One mid-tier network has turned to mergers and acquisitions to aid its expansion and succession planning, after finding organic growth difficult.
Mid-tier ups focus on acquisitions
Bentleys Queensland partner Martin Power told Accountants Daily that all the firms in the Bentleys network are focused on growth.
“Organic growth has been very hard to achieve, so each of the firms have been looking at acquisitions,” he said.
Mr Power said that this issue isn’t unique to Bentleys, or even to Australia, but is prevalent in the accounting industry around the world.
“I look at publications in the UK and a lot of firms are struggling with organic growth to actually achieve that, and what they're doing is seeking opportunities to buy firms as part of a succession plan for people who want to get out of the industry in a few years' time, building their firms that way,” he said.

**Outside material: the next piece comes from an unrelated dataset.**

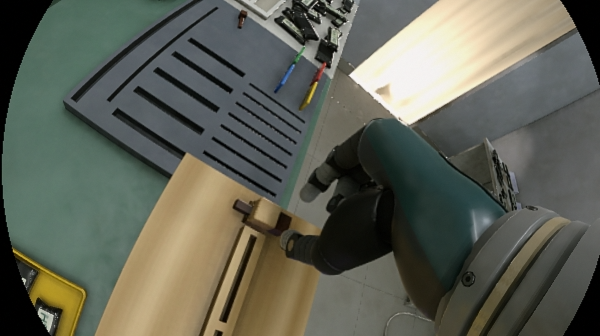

“We’re already on that trail; all of the firms are committed to continuing with that.”
Bentleys CEO Mark Chapman detailed the extent of various Bentleys firms' acquisitions over the last three years.
“We've merged with one firm in Tasmania, one in Newcastle, one in Melbourne and one in Adelaide,” he said.
“We also have brought in PWA, [which] has become Bentley's Sunshine Coast, and The MBA Partnership join the network on the Gold Coast.”
The MBA Partnership also recently acquired DFK Crosbie Gold Coast.
Looking to the future, Mr Chapman and Mr Power said they are considering acquisitions in new jurisdictions.
“We're in the process of finalising a footprint in the Northern Territory, mainly through our South Australian office, who have the most presence in that area, and we're in discussions with various other accounting firms in Geelong and Bendigo and Ballarat and Townsville,” Mr Chapman said.
“Our network is in discussions with a number of firms in New Zealand as well. We have one Bentleys branded firm in Auckland and we're looking to expand that, and hope to see progress in relation to that in 2017,” Mr Power added.